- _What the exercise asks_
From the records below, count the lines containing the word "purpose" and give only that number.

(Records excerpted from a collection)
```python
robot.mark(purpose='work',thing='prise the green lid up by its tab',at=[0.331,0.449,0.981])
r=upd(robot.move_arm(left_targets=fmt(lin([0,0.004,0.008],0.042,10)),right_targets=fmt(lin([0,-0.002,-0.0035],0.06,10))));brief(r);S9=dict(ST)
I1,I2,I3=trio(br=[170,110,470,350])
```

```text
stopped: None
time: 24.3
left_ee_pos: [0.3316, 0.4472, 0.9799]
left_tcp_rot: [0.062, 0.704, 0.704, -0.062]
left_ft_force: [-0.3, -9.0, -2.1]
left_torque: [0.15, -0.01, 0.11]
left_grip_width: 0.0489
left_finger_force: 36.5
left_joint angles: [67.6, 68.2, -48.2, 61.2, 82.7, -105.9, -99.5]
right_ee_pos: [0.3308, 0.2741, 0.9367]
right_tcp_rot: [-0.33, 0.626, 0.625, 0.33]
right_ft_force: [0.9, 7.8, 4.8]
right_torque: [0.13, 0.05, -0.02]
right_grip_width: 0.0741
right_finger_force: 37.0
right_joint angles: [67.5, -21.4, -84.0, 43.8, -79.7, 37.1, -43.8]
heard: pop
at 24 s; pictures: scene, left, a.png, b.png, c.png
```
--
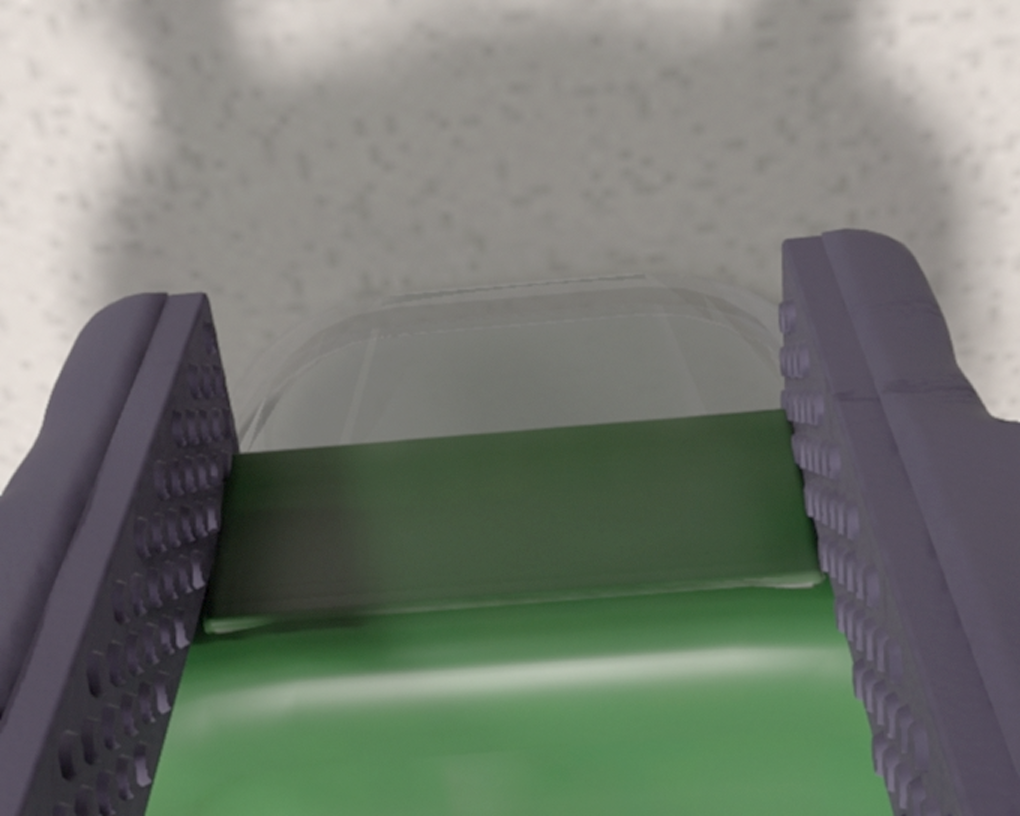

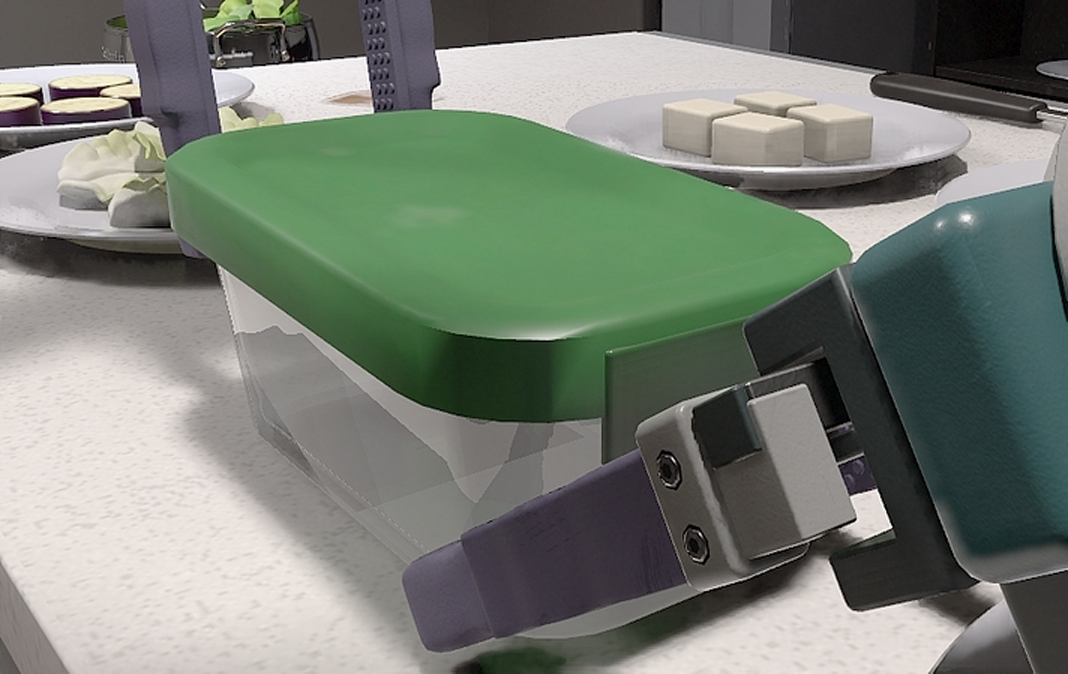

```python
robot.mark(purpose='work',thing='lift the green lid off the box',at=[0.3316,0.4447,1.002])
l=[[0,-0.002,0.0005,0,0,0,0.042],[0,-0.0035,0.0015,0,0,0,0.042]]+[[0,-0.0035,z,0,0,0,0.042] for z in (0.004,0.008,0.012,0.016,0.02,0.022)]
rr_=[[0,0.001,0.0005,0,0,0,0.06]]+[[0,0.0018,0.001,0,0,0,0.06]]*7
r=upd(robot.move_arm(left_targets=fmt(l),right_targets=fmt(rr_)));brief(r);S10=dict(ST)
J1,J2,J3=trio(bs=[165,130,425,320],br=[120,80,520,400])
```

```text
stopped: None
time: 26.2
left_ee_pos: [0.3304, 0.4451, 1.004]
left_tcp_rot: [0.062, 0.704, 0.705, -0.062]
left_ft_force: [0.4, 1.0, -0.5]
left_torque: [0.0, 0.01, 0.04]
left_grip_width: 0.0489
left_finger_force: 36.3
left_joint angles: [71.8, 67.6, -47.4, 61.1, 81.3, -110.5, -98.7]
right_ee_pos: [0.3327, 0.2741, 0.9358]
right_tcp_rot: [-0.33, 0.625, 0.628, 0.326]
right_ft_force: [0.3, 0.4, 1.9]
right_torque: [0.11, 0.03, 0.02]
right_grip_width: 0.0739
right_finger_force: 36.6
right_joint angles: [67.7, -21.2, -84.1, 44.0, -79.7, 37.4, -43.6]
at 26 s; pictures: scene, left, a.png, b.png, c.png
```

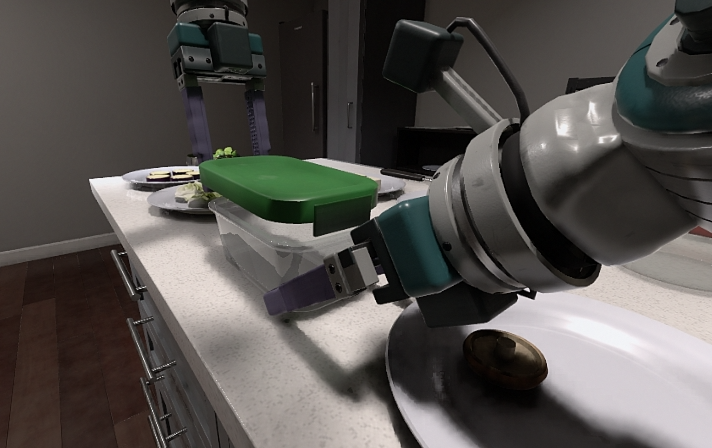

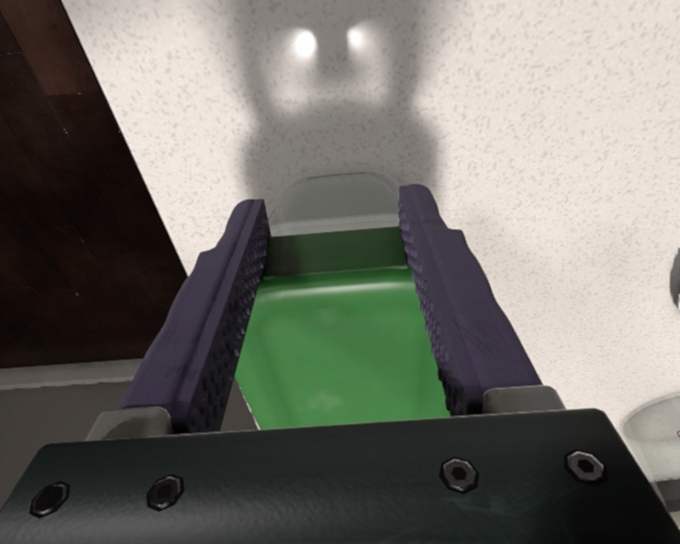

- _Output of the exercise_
2